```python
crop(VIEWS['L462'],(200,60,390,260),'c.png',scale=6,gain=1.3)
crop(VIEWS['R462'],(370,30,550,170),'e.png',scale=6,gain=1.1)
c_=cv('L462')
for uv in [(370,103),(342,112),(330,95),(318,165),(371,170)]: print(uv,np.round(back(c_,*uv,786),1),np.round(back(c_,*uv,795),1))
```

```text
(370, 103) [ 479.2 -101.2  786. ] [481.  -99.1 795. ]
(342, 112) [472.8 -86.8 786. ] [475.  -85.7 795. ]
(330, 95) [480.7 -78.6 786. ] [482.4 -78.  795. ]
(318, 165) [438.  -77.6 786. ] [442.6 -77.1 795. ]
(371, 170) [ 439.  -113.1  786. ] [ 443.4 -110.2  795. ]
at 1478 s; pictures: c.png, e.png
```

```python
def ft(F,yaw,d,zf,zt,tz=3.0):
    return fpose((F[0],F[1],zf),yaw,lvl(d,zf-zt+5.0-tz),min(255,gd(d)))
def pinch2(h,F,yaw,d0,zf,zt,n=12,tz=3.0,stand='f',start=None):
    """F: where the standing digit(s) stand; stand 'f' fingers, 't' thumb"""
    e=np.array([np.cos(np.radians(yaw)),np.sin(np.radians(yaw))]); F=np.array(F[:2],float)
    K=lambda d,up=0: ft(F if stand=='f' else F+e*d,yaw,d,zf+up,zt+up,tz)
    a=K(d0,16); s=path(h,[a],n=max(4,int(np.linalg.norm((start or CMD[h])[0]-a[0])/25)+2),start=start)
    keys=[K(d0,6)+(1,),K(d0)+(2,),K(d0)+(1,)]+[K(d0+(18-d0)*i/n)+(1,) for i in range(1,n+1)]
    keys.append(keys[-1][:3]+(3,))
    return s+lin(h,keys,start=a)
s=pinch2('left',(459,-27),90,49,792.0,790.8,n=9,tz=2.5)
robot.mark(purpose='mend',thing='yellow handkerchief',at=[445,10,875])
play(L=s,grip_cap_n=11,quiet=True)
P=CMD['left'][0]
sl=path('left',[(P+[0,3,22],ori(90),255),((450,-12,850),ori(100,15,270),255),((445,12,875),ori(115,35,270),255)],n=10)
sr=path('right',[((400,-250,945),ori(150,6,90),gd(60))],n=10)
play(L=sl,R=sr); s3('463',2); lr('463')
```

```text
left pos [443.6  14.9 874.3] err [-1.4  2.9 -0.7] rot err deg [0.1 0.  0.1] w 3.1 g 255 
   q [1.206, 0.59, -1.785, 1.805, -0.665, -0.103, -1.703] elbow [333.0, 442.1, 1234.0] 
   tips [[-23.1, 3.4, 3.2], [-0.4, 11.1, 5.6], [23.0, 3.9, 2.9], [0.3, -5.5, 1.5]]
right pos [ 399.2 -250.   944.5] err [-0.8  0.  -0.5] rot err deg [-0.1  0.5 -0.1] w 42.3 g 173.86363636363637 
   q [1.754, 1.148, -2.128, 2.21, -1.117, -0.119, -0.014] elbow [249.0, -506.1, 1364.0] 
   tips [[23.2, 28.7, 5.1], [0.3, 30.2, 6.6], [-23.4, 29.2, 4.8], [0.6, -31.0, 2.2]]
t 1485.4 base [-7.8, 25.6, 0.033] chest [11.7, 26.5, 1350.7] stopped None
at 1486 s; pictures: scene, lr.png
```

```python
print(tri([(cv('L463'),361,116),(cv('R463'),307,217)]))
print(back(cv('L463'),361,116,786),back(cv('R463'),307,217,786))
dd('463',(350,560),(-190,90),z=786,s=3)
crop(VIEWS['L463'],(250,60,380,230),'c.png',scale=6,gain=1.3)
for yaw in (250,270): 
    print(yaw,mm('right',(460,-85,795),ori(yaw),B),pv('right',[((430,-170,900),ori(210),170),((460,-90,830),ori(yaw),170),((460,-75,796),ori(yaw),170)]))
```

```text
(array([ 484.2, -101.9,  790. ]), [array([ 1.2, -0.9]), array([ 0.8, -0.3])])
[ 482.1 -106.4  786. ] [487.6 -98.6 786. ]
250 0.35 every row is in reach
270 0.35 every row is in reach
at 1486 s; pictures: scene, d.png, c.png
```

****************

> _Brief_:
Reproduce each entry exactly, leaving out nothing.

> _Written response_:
```python
crop(VIEWS['L462'],(200,60,390,260),'c.png',scale=6,gain=1.3)
crop(VIEWS['R462'],(370,30,550,170),'e.png',scale=6,gain=1.1)
c_=cv('L462')
for uv in [(370,103),(342,112),(330,95),(318,165),(371,170)]: print(uv,np.round(back(c_,*uv,786),1),np.round(back(c_,*uv,795),1))
```

```text
(370, 103) [ 479.2 -101.2  786. ] [481.  -99.1 795. ]
(342, 112) [472.8 -86.8 786. ] [475.  -85.7 795. ]
(330, 95) [480.7 -78.6 786. ] [482.4 -78.  795. ]
(318, 165) [438.  -77.6 786. ] [442.6 -77.1 795. ]
(371, 170) [ 439.  -113.1  786. ] [ 443.4 -110.2  795. ]
at 1478 s; pictures: c.png, e.png
```

```python
def ft(F,yaw,d,zf,zt,tz=3.0):
    return fpose((F[0],F[1],zf),yaw,lvl(d,zf-zt+5.0-tz),min(255,gd(d)))
def pinch2(h,F,yaw,d0,zf,zt,n=12,tz=3.0,stand='f',start=None):
    """F: where the standing digit(s) stand; stand 'f' fingers, 't' thumb"""
    e=np.array([np.cos(np.radians(yaw)),np.sin(np.radians(yaw))]); F=np.array(F[:2],float)
    K=lambda d,up=0: ft(F if stand=='f' else F+e*d,yaw,d,zf+up,zt+up,tz)
    a=K(d0,16); s=path(h,[a],n=max(4,int(np.linalg.norm((start or CMD[h])[0]-a[0])/25)+2),start=start)
    keys=[K(d0,6)+(1,),K(d0)+(2,),K(d0)+(1,)]+[K(d0+(18-d0)*i/n)+(1,) for i in range(1,n+1)]
    keys.append(keys[-1][:3]+(3,))
    return s+lin(h,keys,start=a)
s=pinch2('left',(459,-27),90,49,792.0,790.8,n=9,tz=2.5)
robot.mark(purpose='mend',thing='yellow handkerchief',at=[445,10,875])
play(L=s,grip_cap_n=11,quiet=True)
P=CMD['left'][0]
sl=path('left',[(P+[0,3,22],ori(90),255),((450,-12,850),ori(100,15,270),255),((445,12,875),ori(115,35,270),255)],n=10)
sr=path('right',[((400,-250,945),ori(150,6,90),gd(60))],n=10)
play(L=sl,R=sr); s3('463',2); lr('463')
```

```text
left pos [443.6  14.9 874.3] err [-1.4  2.9 -0.7] rot err deg [0.1 0.  0.1] w 3.1 g 255 
   q [1.206, 0.59, -1.785, 1.805, -0.665, -0.103, -1.703] elbow [333.0, 442.1, 1234.0] 
   tips [[-23.1, 3.4, 3.2], [-0.4, 11.1, 5.6], [23.0, 3.9, 2.9], [0.3, -5.5, 1.5]]
right pos [ 399.2 -250.   944.5] err [-0.8  0.  -0.5] rot err deg [-0.1  0.5 -0.1] w 42.3 g 173.86363636363637 
   q [1.754, 1.148, -2.128, 2.21, -1.117, -0.119, -0.014] elbow [249.0, -506.1, 1364.0] 
   tips [[23.2, 28.7, 5.1], [0.3, 30.2, 6.6], [-23.4, 29.2, 4.8], [0.6, -31.0, 2.2]]
t 1485.4 base [-7.8, 25.6, 0.033] chest [11.7, 26.5, 1350.7] stopped None
at 1486 s; pictures: scene, lr.png
```

```python
print(tri([(cv('L463'),361,116),(cv('R463'),307,217)]))
print(back(cv('L463'),361,116,786),back(cv('R463'),307,217,786))
dd('463',(350,560),(-190,90),z=786,s=3)
crop(VIEWS['L463'],(250,60,380,230),'c.png',scale=6,gain=1.3)
for yaw in (250,270): 
    print(yaw,mm('right',(460,-85,795),ori(yaw),B),pv('right',[((430,-170,900),ori(210),170),((460,-90,830),ori(yaw),170),((460,-75,796),ori(yaw),170)]))
```

```text
(array([ 484.2, -101.9,  790. ]), [array([ 1.2, -0.9]), array([ 0.8, -0.3])])
[ 482.1 -106.4  786. ] [487.6 -98.6 786. ]
250 0.35 every row is in reach
270 0.35 every row is in reach
at 1486 s; pictures: scene, d.png, c.png
```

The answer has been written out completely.